Втыкаю змеиный клык в её вену – кровь тут же начинает течь в бурдюк. Не сделаю ли я этим ещё хуже? Вдруг, инфекция свалит ещё и Аделари. Гиппократ, глядя на мои действия, забил бы меня до смерти своим учебником.
– Что ты делаешь? – спрашивает Холган.
– Больно, – шипит Аделари.
– Лира умирает от потери крови, – говорю. – Вот я и подумал. Если крови у неё мало, надо её влить.
Холган задумчиво смотрит на прозрачный змеиный клык, внутри которого течёт кровь.
– Кажется, я родил гения, – говорит.
– Можешь взять мою, – заявляет Вардис. – У меня её много, отдам сколько надо.
– И у тебя возьмём, если понадобится, – отвечаю. – А ты, Аделари, сжимай и разжимай кулак, чтобы кровь текла быстрее.
Надеюсь, у Аделари и Лиры одинаковая группа крови и дополнительных осложнений не возникнет. Они всё-таки жители одной деревни.
По лицу Аделари я вижу, что она не верит в мою затею, кривится от боли, но продолжает терпеть, поскольку раньше я уже выдумывал странные вещи и многие из них работали. Примерно поллитра спустя я достаю клык из её вены. Протираю мокрой тряпкой предплечье Лиры и долго ищу вену – её рука вялая, бледная.
Пульс совсем слабый, едва ощущается.
Вонзаю клык в наиболее похожее на вену место, надеюсь что попал. В этот момент к нам приближается Саргот. В идеально гладком доспехе, с чистым копьём и ясным лицом. Похоже, всё сражение староста прятался за деревом и лишь наблюдал со стороны.
– Что это вы тут делаете? – спрашивает.
– Переливаем кровь, – отвечает Холган.
– Какую ещё кровь? – возмущается старик.
– Лиру ранили и она потеряла кровь. Поэтому Аделари любезно согласилась отдать свою.
В ужасе староста глядит на нашу операцию и отходит на несколько шагов.
– А ну прекращайте свои эксперименты, – говорит. – Нельзя прикасаться к мертвецам и уж тем более нельзя проводить подобные, бесчеловечные опыты.
В ярости Холган даёт подзатыльник старосте. От удара такой силы голова старика отлетает в сторону, как футбольный мяч. Сделав несколько шагов, Саргот падает на землю. В глазах – ужас и безумие.
– Исчезни, – говорит Холган. – Пока я не взбесился окончательно и не проткнул тебя своим копьём. Все последние месяцы ты только и делаешь, что вмешиваешься туда, где тебе не рады.

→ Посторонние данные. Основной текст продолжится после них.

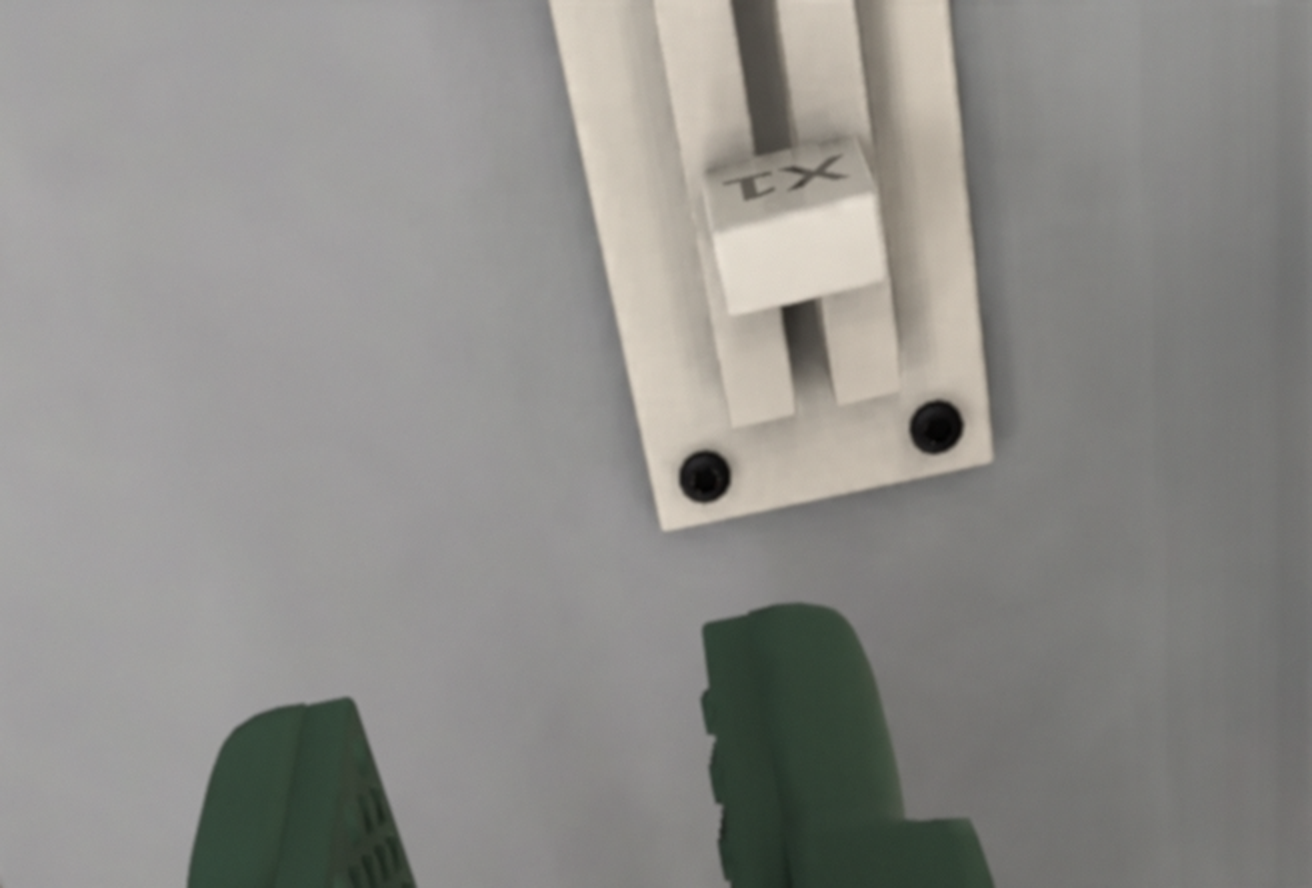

– Когда мы вернёмся в деревню, – говорит Саргот. – Тебя привяжут к столбу и отходят хлыстом за то, что поднял руку на старшего.
– Ещё одно слово и ты в деревню не вернёшься.
С видом побитой собаки староста поднимается на ноги и идёт прочь от нашей группы.
– Ладно, бухтеть, когда вы оружие делали, – говорит Холган. – Я могу понять его недовольство, когда вы решили идти в поход против Фаргара. Но запрещать помочь бедной девочке... Тупой кретин.